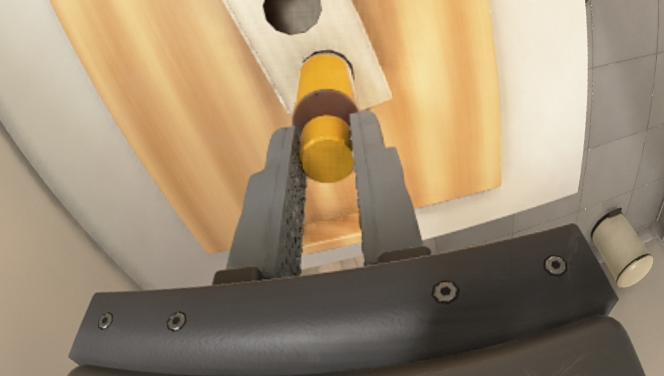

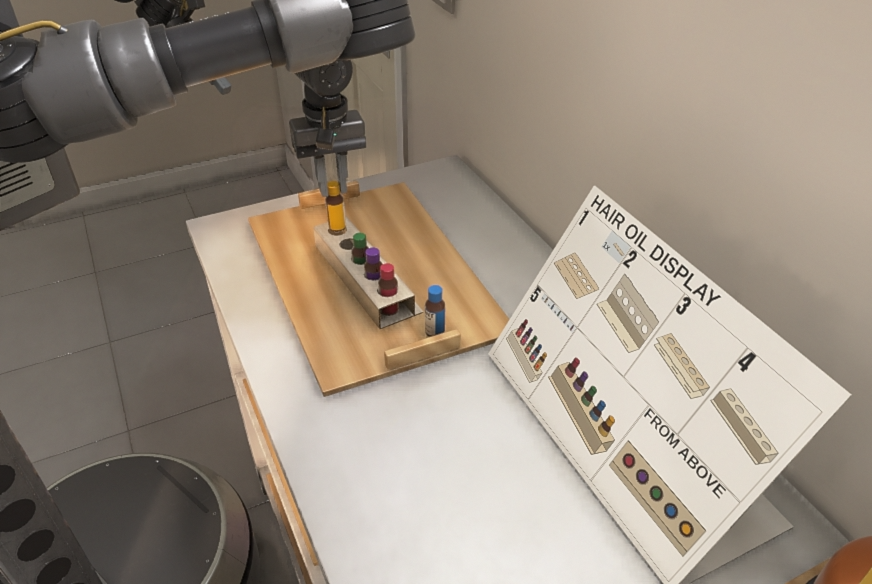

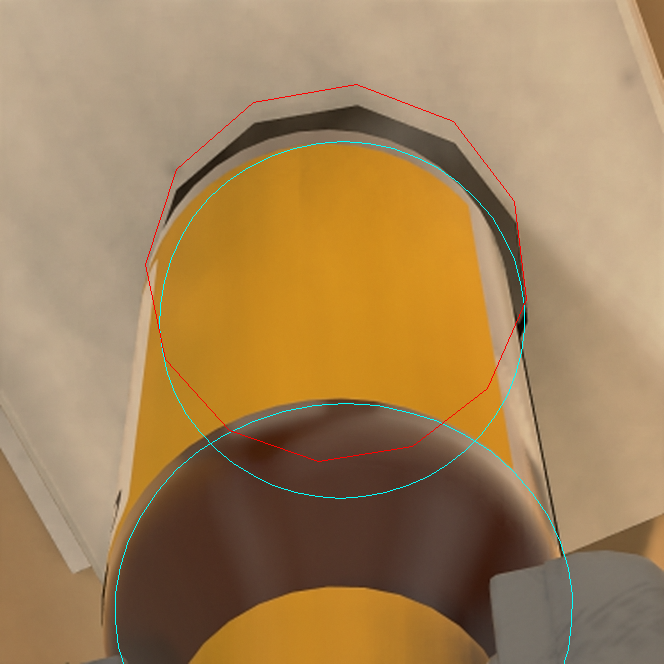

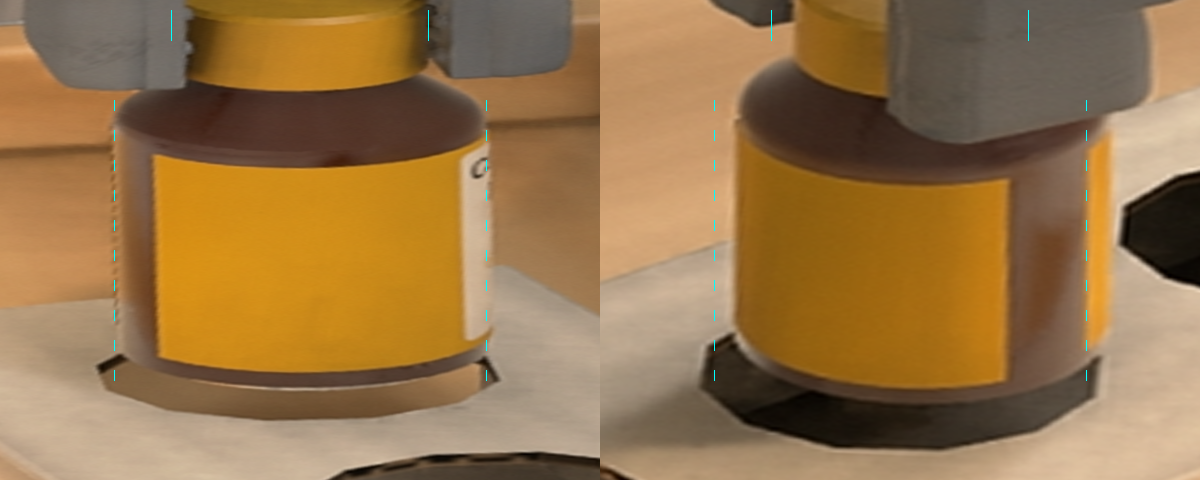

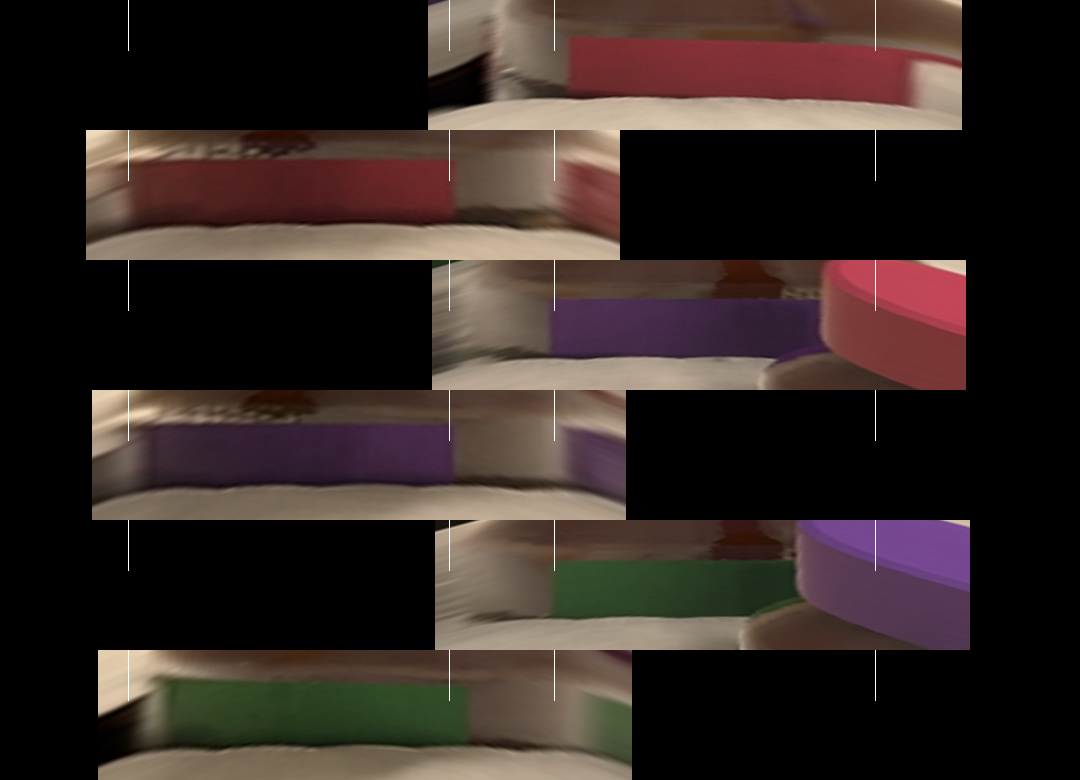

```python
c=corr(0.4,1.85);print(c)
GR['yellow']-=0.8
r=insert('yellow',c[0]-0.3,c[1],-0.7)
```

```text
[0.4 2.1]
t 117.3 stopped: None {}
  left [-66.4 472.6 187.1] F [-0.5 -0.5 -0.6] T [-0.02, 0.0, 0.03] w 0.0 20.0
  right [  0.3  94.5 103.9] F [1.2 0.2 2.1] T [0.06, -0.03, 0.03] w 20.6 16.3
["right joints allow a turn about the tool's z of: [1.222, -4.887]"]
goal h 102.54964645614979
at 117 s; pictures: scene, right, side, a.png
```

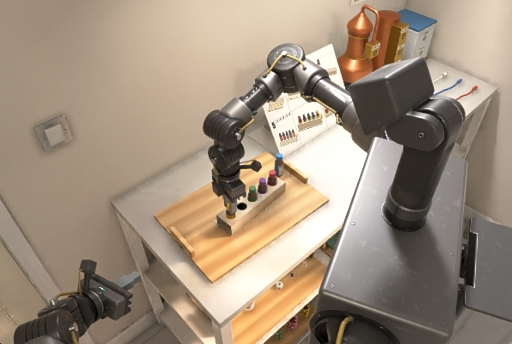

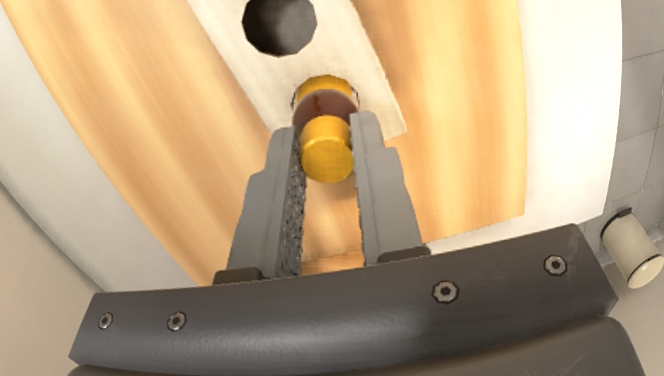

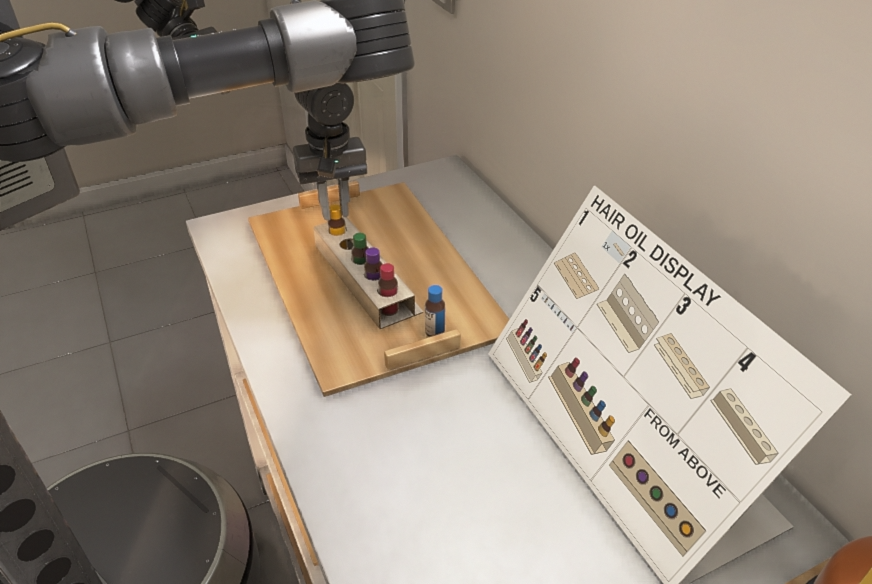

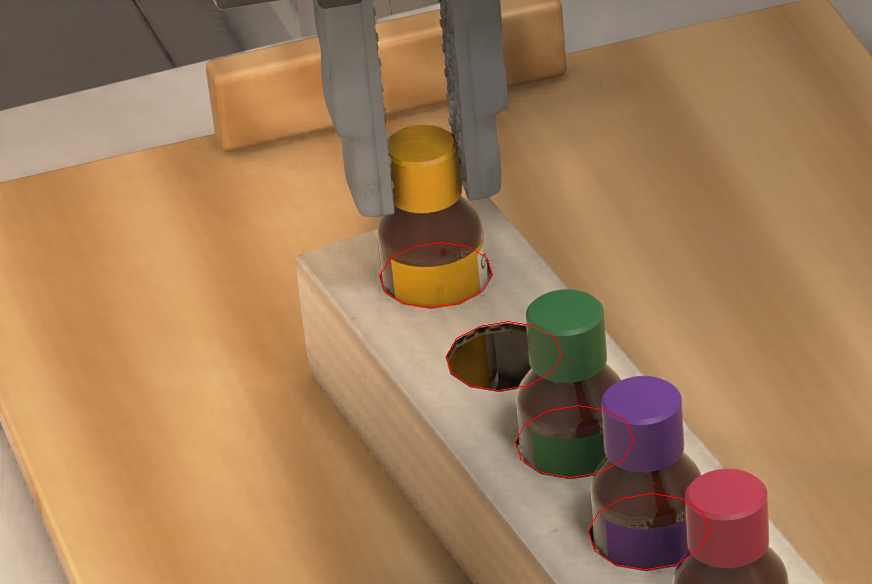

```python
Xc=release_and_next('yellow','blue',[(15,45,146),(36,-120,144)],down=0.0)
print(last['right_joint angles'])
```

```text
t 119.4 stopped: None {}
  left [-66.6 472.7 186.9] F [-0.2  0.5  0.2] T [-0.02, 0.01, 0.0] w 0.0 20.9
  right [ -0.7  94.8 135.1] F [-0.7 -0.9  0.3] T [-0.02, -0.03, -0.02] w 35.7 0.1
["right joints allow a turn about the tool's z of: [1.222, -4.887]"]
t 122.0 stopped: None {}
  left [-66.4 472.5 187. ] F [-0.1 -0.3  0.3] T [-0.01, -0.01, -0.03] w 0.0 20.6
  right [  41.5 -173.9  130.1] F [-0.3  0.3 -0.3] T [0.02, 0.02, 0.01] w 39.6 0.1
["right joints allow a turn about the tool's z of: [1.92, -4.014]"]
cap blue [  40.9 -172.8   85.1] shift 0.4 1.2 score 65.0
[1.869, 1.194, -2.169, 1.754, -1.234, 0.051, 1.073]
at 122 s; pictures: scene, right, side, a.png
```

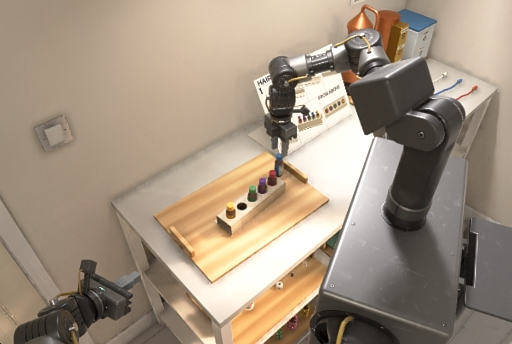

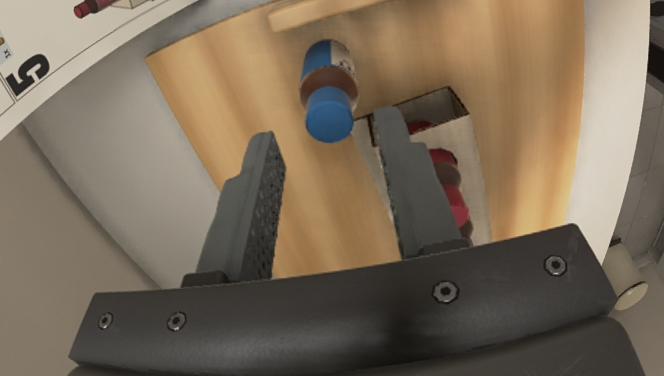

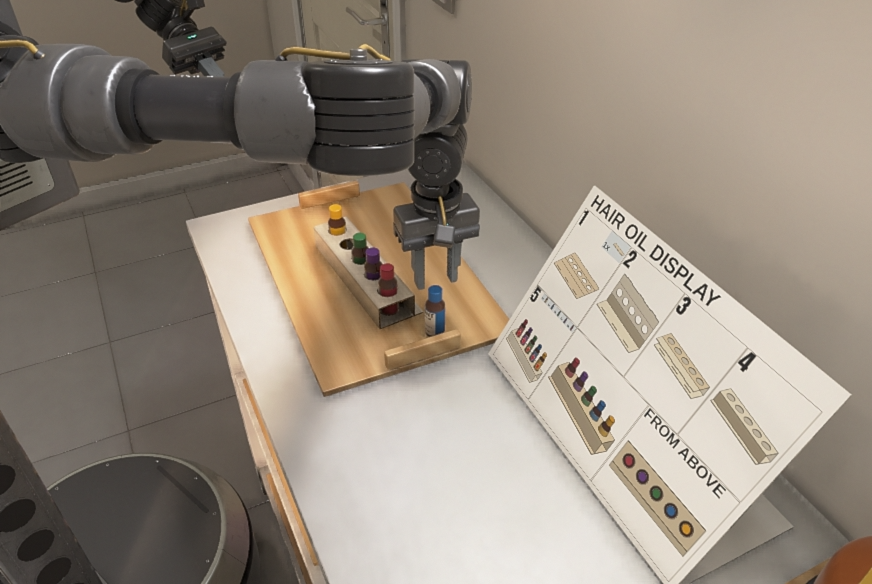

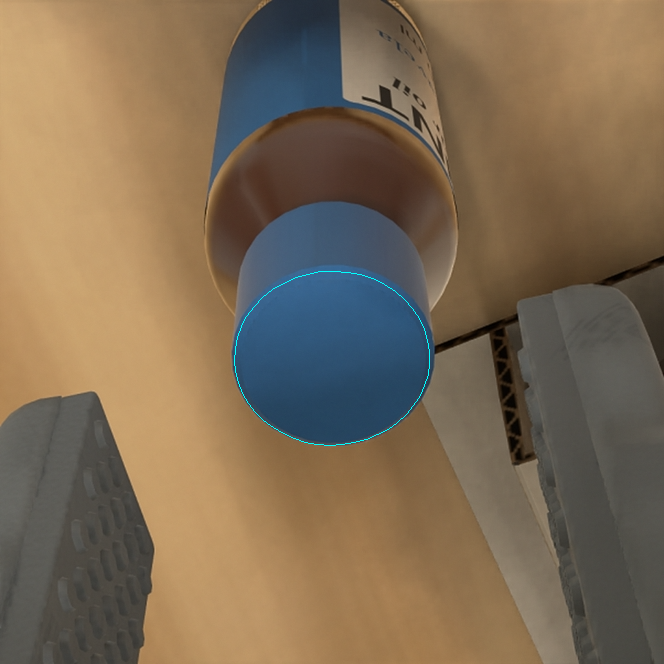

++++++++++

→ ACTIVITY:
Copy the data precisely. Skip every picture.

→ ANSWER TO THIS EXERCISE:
```python
c=corr(0.4,1.85);print(c)
GR['yellow']-=0.8
r=insert('yellow',c[0]-0.3,c[1],-0.7)
```

```text
[0.4 2.1]
t 117.3 stopped: None {}
  left [-66.4 472.6 187.1] F [-0.5 -0.5 -0.6] T [-0.02, 0.0, 0.03] w 0.0 20.0
  right [  0.3  94.5 103.9] F [1.2 0.2 2.1] T [0.06, -0.03, 0.03] w 20.6 16.3
["right joints allow a turn about the tool's z of: [1.222, -4.887]"]
goal h 102.54964645614979
at 117 s; pictures: scene, right, side, a.png
```





```python
Xc=release_and_next('yellow','blue',[(15,45,146),(36,-120,144)],down=0.0)
print(last['right_joint angles'])
```

```text
t 119.4 stopped: None {}
  left [-66.6 472.7 186.9] F [-0.2  0.5  0.2] T [-0.02, 0.01, 0.0] w 0.0 20.9
  right [ -0.7  94.8 135.1] F [-0.7 -0.9  0.3] T [-0.02, -0.03, -0.02] w 35.7 0.1
["right joints allow a turn about the tool's z of: [1.222, -4.887]"]
t 122.0 stopped: None {}
  left [-66.4 472.5 187. ] F [-0.1 -0.3  0.3] T [-0.01, -0.01, -0.03] w 0.0 20.6
  right [  41.5 -173.9  130.1] F [-0.3  0.3 -0.3] T [0.02, 0.02, 0.01] w 39.6 0.1
["right joints allow a turn about the tool's z of: [1.92, -4.014]"]
cap blue [  40.9 -172.8   85.1] shift 0.4 1.2 score 65.0
[1.869, 1.194, -2.169, 1.754, -1.234, 0.051, 1.073]
at 122 s; pictures: scene, right, side, a.png
```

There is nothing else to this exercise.